A persistent critique of deep learning or artificial intelligence is its tendency to prioritize statistical correlation over physical causation. For a model to be truly polymathic, one would imagine that its architecture must natively respect the invariants of the natural world: symmetry, conservation, and scale. However, recent developments in large-scale model training suggest that given enough data, the fundamental laws of nature can be learned directly from the data, removing the necessity of embedding these symmetries and conservation laws directly within the neural networks themselves. The balance between data quantity and the inductive biases we provide to the AI system a priori is one that may surprise us all. I would also suggest explorations toward architectures that can draw inferences through the use of reason across different types of data in different domains. A true AGI should be able to navigate the vast gulf between the quantum behavior of molecules and the macroscopic dynamics of fluid flow with ease.
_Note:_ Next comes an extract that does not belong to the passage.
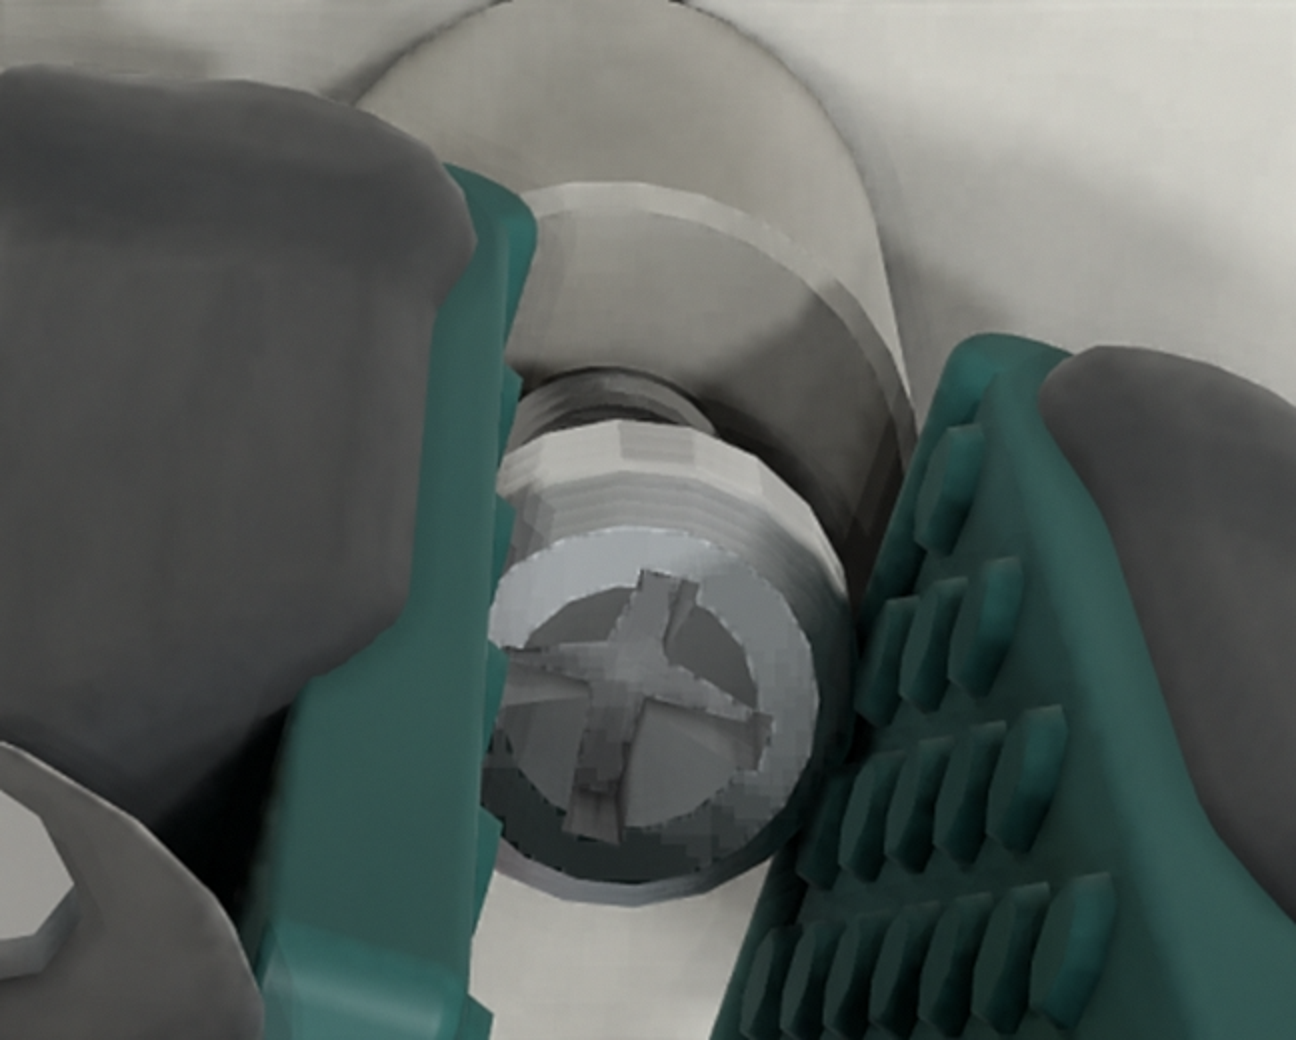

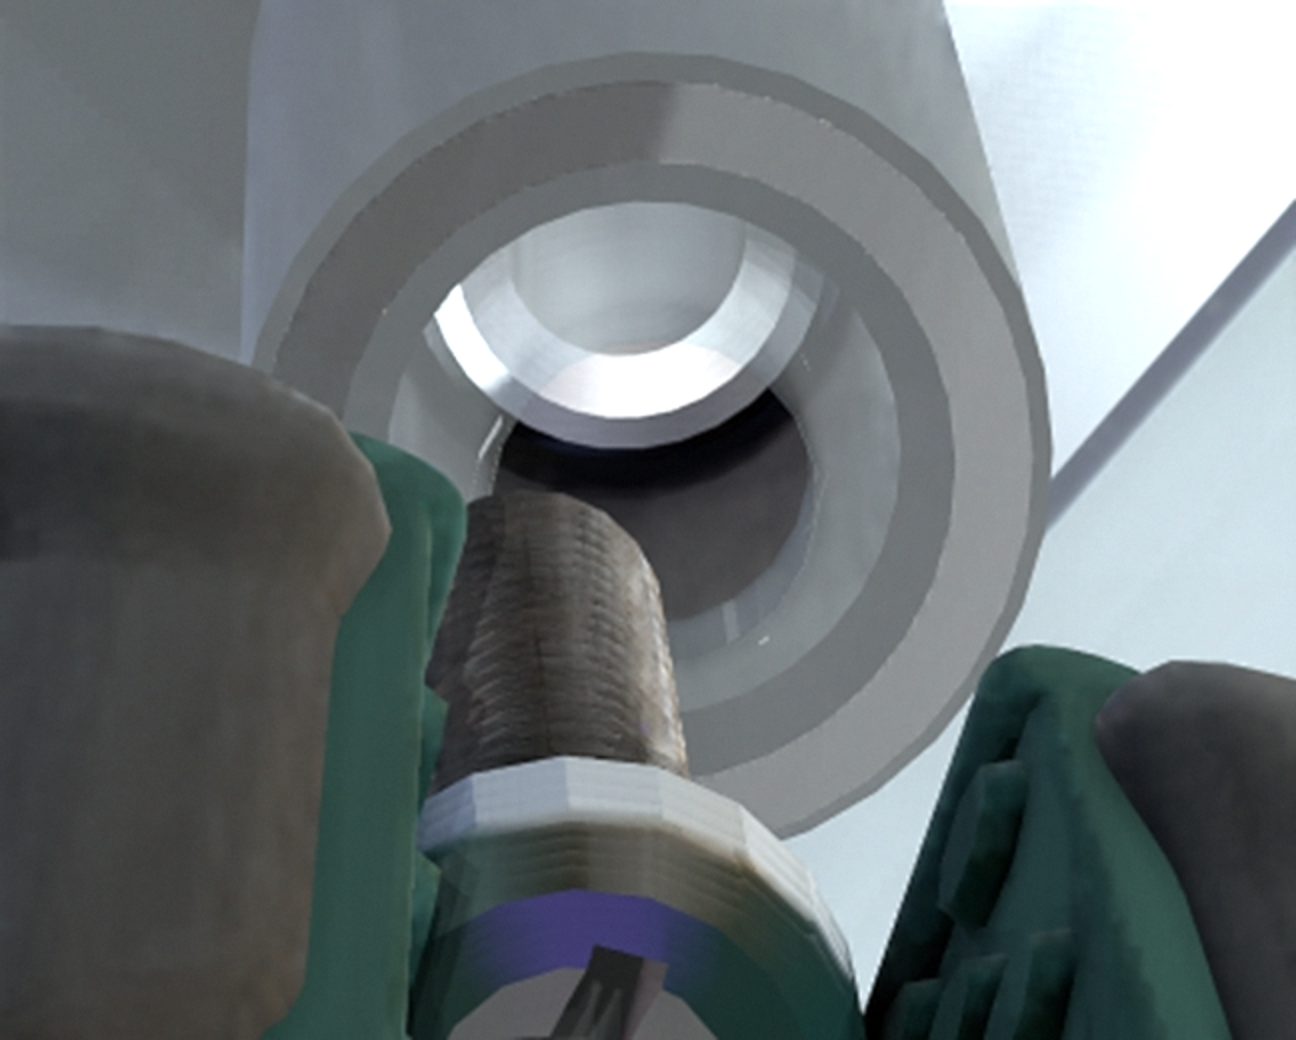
Cultivating a granular understanding of potential knowledge transfer across heterogeneous datasets and domains is a cornerstone of our expansion strategy. This is a critical requirement for engineering robust, data-driven scientific models. By addressing this problem, we can move beyond conceptual inquiries regarding multidisciplinarity to solve immediate, practical challenges. For instance, in data-saturated domains, how should we prioritize specific samples to maximize training efficiency? Conversely, in data-scarce domains, which adjacent fields can most effectively augment the primary dataset to bolster performance? Finally, for data-rich target domains, we must identify the specific conditions under which it becomes computationally beneficial to diversify training corpora with samples from distanced disciplines.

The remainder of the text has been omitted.